“l’Altra Vicenza” nell’esperienza delle donne del No Dal Molin

intervento di Clara Jourdan

per l’incontro di  sabato 15 maggio 2010 a Catania

Ringrazio le donne e gli uomini di Città Felice per la loro idea e la loro politica di città. Trovo bello e significativo intendere la propria città, con i suoi problemi, con le sue contraddizioni, conflittualità  e sofferenze, come una città felice, è un nome che apre l’orizzonte oltre i luoghi comuni. Nel marzo 1998 sono venuta qui a festeggiare il quinto compleanno dell’associazione Città Felice: l’incontro era intitolato «Oltre Catania», per dire che era il momento che quell’idea e quella pratica circolassero oltre i propri confini. Nei dodici anni che sono passati da allora, in effetti si sono moltiplicati gli scambi e i rapporti con donne e uomini di altre città, e si è creata una rete con il nome Città Vicine.

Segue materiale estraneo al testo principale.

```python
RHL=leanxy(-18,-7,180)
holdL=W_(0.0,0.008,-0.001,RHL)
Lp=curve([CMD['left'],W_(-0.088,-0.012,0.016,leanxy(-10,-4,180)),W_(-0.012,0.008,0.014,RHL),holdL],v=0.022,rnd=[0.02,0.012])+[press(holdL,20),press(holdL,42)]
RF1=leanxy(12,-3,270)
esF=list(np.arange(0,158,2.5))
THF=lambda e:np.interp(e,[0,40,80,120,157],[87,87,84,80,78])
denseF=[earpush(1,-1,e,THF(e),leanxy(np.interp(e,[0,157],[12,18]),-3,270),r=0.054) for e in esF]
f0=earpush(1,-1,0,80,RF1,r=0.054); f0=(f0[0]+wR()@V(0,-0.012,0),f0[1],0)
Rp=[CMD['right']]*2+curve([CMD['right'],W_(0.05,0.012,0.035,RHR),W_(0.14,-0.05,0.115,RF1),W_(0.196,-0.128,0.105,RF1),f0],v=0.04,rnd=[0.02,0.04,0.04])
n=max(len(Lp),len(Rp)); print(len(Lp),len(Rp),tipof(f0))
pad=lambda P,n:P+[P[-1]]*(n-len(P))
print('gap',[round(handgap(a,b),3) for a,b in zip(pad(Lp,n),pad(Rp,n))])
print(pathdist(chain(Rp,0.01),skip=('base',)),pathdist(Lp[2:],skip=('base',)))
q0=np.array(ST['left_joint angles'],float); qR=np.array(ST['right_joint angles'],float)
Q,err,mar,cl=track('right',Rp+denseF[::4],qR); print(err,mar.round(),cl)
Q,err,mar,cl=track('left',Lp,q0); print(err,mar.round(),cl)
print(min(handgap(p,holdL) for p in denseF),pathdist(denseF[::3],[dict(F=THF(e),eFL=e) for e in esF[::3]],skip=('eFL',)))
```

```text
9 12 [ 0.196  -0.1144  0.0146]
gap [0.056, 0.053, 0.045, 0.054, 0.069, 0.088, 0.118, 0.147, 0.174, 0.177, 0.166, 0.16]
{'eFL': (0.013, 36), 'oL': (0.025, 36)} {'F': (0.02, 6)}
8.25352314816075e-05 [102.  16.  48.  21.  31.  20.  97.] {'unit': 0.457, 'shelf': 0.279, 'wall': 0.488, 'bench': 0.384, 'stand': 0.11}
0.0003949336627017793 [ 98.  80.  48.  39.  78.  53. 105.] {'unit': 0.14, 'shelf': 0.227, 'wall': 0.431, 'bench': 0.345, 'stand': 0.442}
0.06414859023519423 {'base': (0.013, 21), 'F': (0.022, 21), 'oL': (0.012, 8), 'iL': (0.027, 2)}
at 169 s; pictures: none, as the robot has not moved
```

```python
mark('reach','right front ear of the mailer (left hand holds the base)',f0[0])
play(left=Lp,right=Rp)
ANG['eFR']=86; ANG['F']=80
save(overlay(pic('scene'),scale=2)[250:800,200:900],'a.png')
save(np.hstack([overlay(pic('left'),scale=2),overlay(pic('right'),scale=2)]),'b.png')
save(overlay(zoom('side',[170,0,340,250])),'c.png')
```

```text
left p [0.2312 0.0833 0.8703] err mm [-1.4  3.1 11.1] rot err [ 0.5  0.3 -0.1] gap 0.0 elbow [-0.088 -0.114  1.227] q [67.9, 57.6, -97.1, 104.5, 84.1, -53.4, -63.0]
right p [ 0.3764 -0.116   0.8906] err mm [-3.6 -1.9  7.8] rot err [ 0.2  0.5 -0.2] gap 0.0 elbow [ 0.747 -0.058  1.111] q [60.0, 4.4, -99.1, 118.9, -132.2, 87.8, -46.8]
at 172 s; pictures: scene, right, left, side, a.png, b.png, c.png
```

Ma quell’«Oltre Catania» aveva anche il significato di spingere al lavoro del pensiero, a una riflessione sul senso del vivere in città e sull’apporto delle donne e delle pratiche femminili nella modificazione della vita cittadina. Anche per questo trovo che l’incontro di oggi sia specialmente importante: Antonella Cunico e altre donne di Vicenza sono arrivate a un’elaborazione estremamente interessante per tutte e tutti coloro che si impegnano nella città. E ci sono arrivate per una strada diversa da quella di molte di noi qui. Come forse sapete, e come sentiremo dalla voce di lei, protagonista di quei fatti, a Vicenza all’inizio non c’era il proposito di creare un’Altra città. All’inizio le persone si sono aggregate per opporsi alla costruzione di una base militare statunitense: il resto è venuto strada facendo.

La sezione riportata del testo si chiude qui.